В какой-то миг бывший особист Горелов почувствовал себя на плахе.
Скоро скатится позорная головушка… уйдут в небытие, в вечную тьму звёзды, цветы, рестораны, женщины… Осталась последняя минута жизни.
Высшая мера висит на паутинке, как и само существование — высшее проявление мудрости природы и веков… Подступило ожесточение плоти, которая во все времена привыкла царить над духом, унижая его при всяком удобном случае.
Сняв халат, трогательно укутал Полину с головой. Под оранжевым мирком плотной материи осыпал глупышку и капризулю мокрыми поцелуями. Обильные слёзы жаждущей женщины пахли духами. Солоноватый вкус пощипывал язык.
Благородный гнев распалил желания.
Обольстительница бесстыдно вторгалась в кущи личного пыла и счастья.
Так быстро одержанная победа придавала силы, безудержность.
Вседозволенность умелых рук, горячих губ распалила недавнего упрямца.
Опытные любовники прекрасно знали, как переходить плохо охраняемые границы высокого возбуждения…
— Ты знаешь, Серж, где зарыт клад любви? — нежно ворковала голубка после необузданного жара объятий.
— Где?
— Не вздумай, грубиян, подбирать знаковую рифму — Любовь покоится на небесах.

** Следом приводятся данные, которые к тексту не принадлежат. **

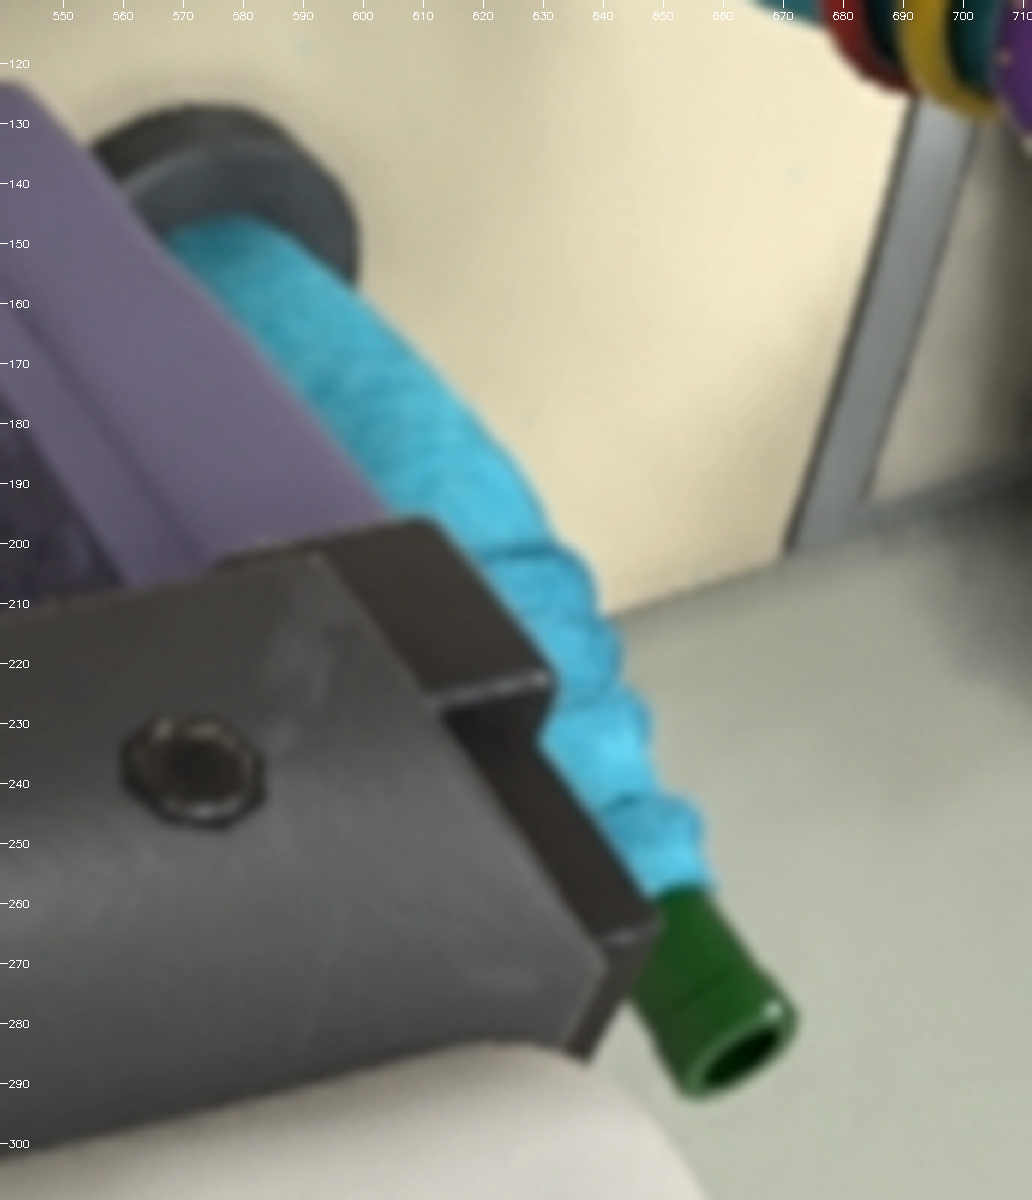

Слетает к безумным кладоискателям… Прости меня, дуру, за недавнее безумство… ждала тебя… призывала… страсть ослепила рассудок…
— Поводырь нужен?
— Не смейся. Я — твоя жуткая пожирательница эликсира… полная бесстыдница… только так нисходит ко мне бабье благополучие. Не говорю: счастье… Миги быстротечны, но они где-то незаметно сливаются в энергию звёздного родника…
Её уверенные пальцы бурно плавали по потному телу недавнего ослушника.
— Я пойду.
— Полежи немного, налим, от щуки быстро не уйдёшь. От зубастой тем более.
— Не даёт покоя дикий свет фосфора…
— Забудь и прости: недавно упрекнула за службу твою ратную. Зачем так подробно рассказывал о тех гнусных годах?
— Родному человеку душу изливал…
Пенсионер союзного значения Горелов догадывался: в партийных верхах у него есть смелый покровитель. На каком этаже власти поселился неизвестно, но заступническая волна лилась из Серого дома на Томи — знал точно.
Кандидатская диссертация о вековых муках народа, о пагубности культа властных фигурантов истории тащилась со скрипом, с интригами и кознями коллег, но всё же одолела перевал высшей аттестационной комиссии.
Находились сослуживцы, сочувствующие ломаной судьбе диссертанта: был жертвенной пешкой на широкой игровой доске истории.